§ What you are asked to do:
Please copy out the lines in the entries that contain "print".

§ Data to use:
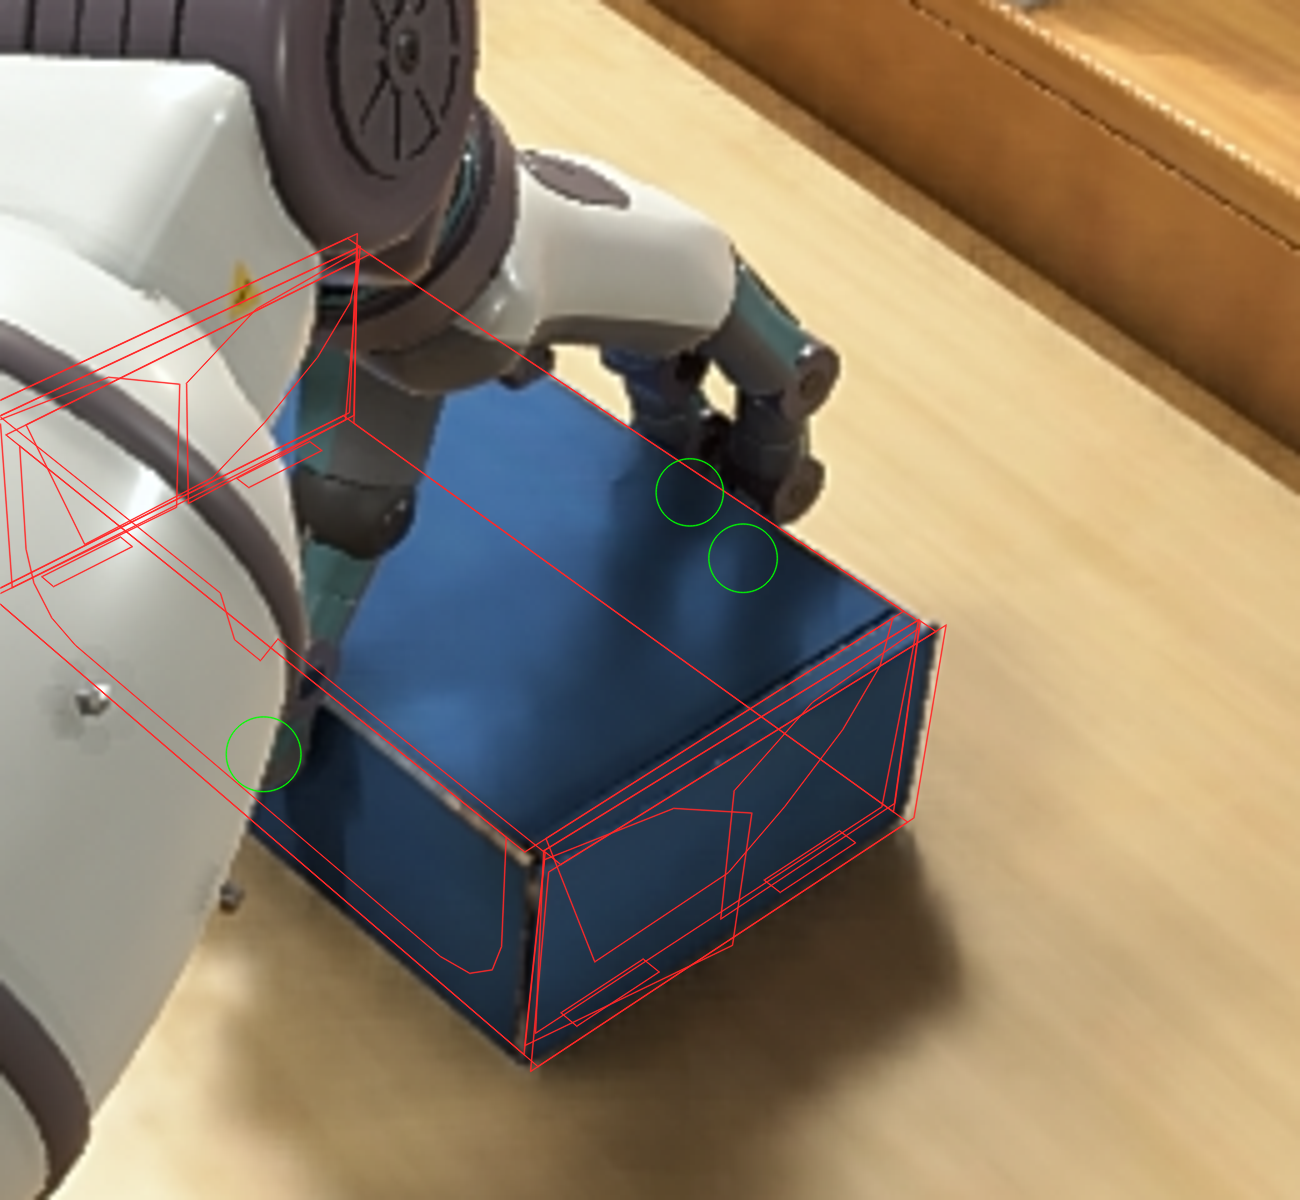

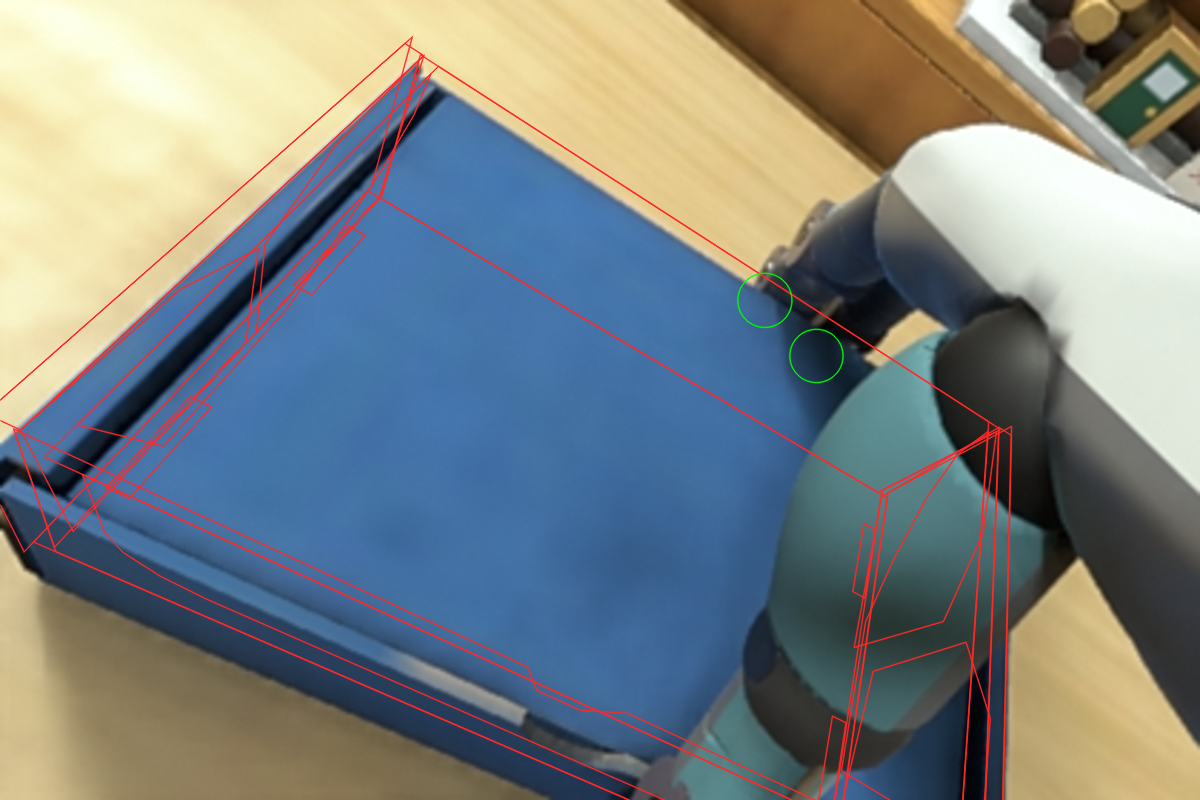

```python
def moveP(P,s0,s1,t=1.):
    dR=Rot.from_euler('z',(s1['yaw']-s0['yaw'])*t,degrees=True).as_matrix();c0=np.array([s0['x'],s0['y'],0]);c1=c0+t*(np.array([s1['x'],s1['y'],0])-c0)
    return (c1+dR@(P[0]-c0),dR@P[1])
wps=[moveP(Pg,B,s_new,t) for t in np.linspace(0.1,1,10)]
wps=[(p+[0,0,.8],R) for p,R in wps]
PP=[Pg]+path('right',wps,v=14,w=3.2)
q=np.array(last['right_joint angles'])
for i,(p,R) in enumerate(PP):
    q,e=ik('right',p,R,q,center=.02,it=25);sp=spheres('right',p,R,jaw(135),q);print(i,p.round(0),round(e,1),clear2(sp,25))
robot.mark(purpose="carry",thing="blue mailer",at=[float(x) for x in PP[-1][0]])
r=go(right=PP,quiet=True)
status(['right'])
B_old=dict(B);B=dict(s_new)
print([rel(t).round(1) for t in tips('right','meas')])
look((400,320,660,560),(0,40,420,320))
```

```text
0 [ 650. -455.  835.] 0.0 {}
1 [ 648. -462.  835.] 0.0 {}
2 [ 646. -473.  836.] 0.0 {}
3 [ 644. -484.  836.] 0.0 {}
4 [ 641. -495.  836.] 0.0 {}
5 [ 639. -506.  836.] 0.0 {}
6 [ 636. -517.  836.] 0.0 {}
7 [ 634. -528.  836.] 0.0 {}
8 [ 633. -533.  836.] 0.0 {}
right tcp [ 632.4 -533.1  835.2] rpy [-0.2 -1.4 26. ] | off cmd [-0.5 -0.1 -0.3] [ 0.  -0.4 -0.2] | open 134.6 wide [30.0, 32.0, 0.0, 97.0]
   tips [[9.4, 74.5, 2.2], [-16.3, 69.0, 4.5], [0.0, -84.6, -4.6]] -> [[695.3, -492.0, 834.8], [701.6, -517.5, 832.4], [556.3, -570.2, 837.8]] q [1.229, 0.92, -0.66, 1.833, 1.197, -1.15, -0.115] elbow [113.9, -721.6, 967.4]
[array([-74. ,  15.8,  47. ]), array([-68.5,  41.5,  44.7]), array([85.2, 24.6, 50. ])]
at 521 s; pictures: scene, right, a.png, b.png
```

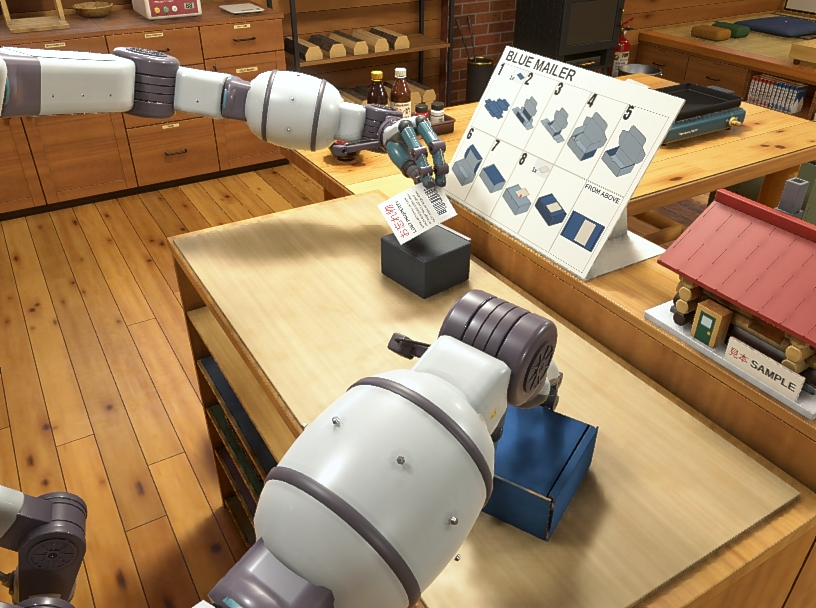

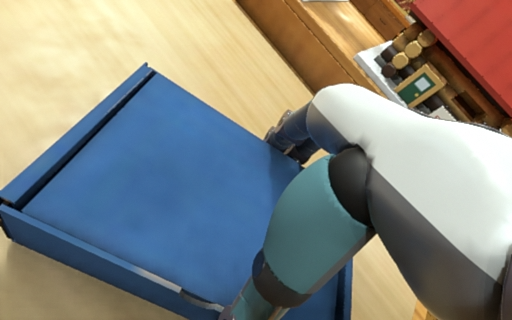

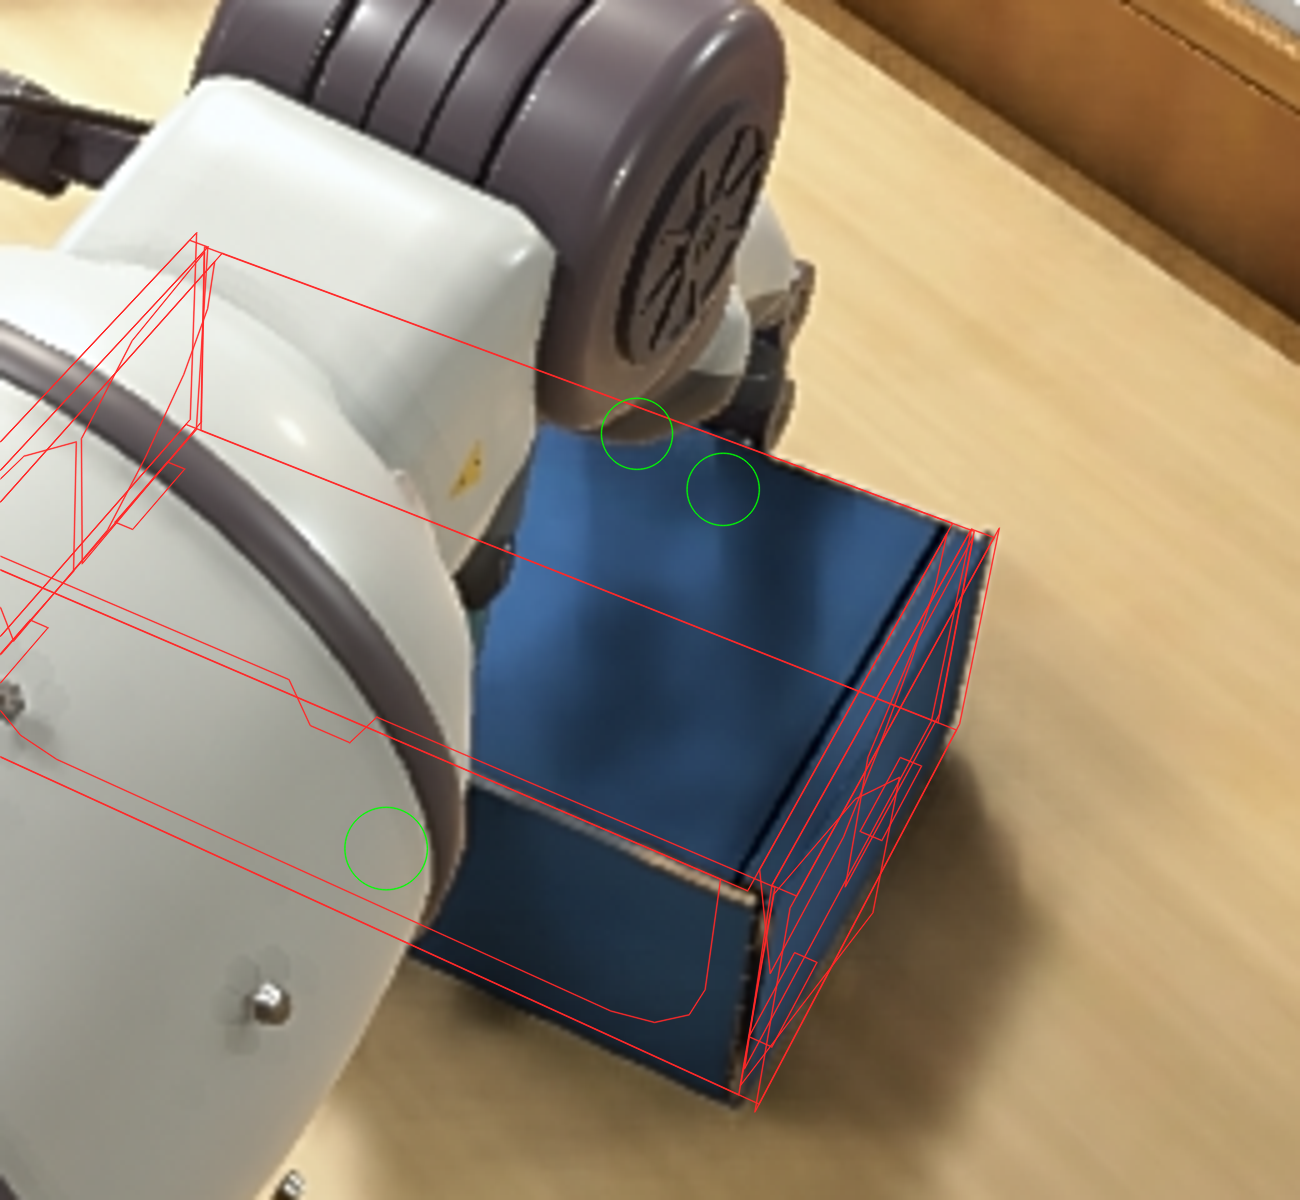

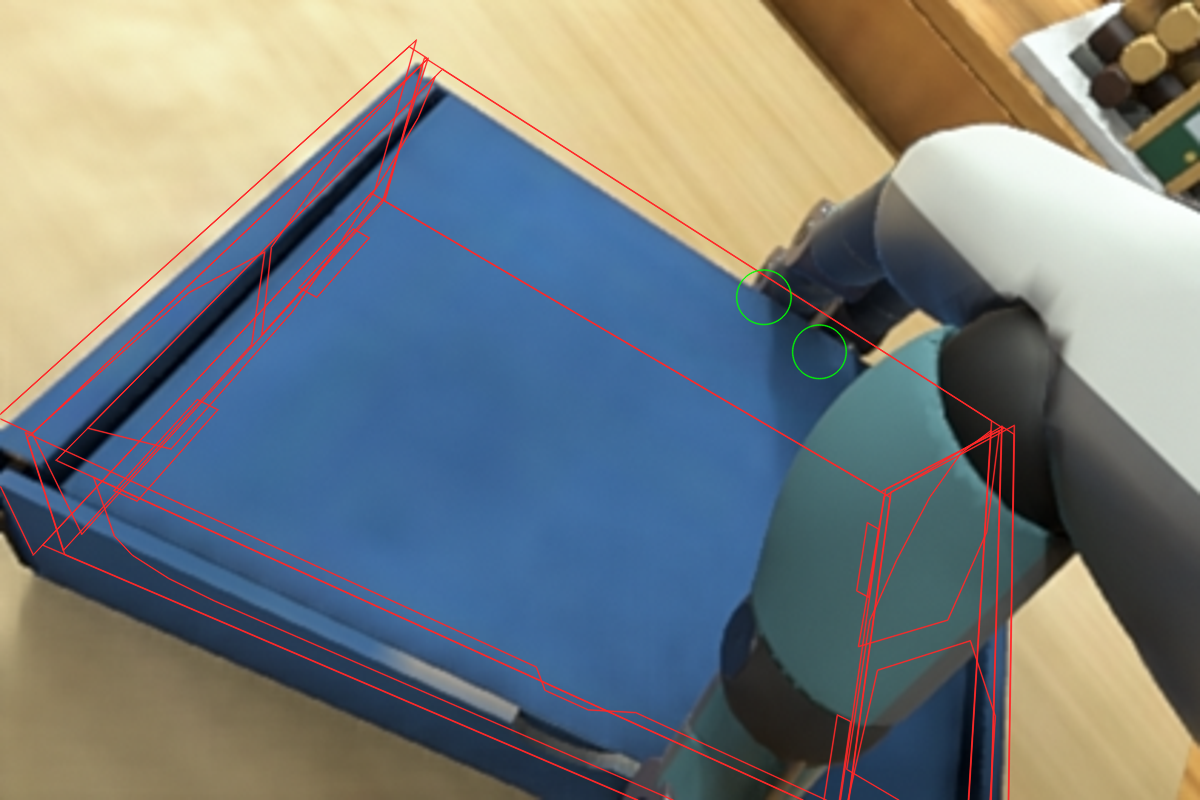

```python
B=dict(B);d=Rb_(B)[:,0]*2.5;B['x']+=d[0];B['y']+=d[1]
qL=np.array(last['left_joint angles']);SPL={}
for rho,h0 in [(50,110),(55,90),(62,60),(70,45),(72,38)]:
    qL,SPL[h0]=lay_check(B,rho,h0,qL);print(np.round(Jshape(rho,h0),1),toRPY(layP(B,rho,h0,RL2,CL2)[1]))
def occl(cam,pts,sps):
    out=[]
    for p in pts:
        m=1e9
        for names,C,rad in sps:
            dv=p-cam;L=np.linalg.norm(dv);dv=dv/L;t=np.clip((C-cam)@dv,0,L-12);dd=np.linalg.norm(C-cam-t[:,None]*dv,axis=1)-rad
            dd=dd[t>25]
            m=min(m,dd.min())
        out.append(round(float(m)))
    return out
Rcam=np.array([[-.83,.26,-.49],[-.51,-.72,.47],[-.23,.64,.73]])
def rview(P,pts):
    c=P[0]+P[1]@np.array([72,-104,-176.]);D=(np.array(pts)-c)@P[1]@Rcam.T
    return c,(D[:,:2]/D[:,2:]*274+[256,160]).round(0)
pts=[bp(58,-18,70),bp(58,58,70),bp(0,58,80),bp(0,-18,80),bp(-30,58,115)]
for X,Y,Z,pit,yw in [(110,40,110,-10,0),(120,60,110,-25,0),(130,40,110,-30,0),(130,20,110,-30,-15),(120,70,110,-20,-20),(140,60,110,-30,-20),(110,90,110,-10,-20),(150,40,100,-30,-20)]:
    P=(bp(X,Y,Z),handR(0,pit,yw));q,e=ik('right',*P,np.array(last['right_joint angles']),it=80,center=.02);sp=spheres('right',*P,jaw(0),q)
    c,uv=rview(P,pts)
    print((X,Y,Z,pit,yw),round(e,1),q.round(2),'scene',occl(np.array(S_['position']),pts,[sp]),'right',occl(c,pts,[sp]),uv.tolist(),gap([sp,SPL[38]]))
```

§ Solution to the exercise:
    q,e=ik('right',p,R,q,center=.02,it=25);sp=spheres('right',p,R,jaw(135),q);print(i,p.round(0),round(e,1),clear2(sp,25))
print([rel(t).round(1) for t in tips('right','meas')])
    qL,SPL[h0]=lay_check(B,rho,h0,qL);print(np.round(Jshape(rho,h0),1),toRPY(layP(B,rho,h0,RL2,CL2)[1]))
    print((X,Y,Z,pit,yw),round(e,1),q.round(2),'scene',occl(np.array(S_['position']),pts,[sp]),'right',occl(c,pts,[sp]),uv.tolist(),gap([sp,SPL[38]]))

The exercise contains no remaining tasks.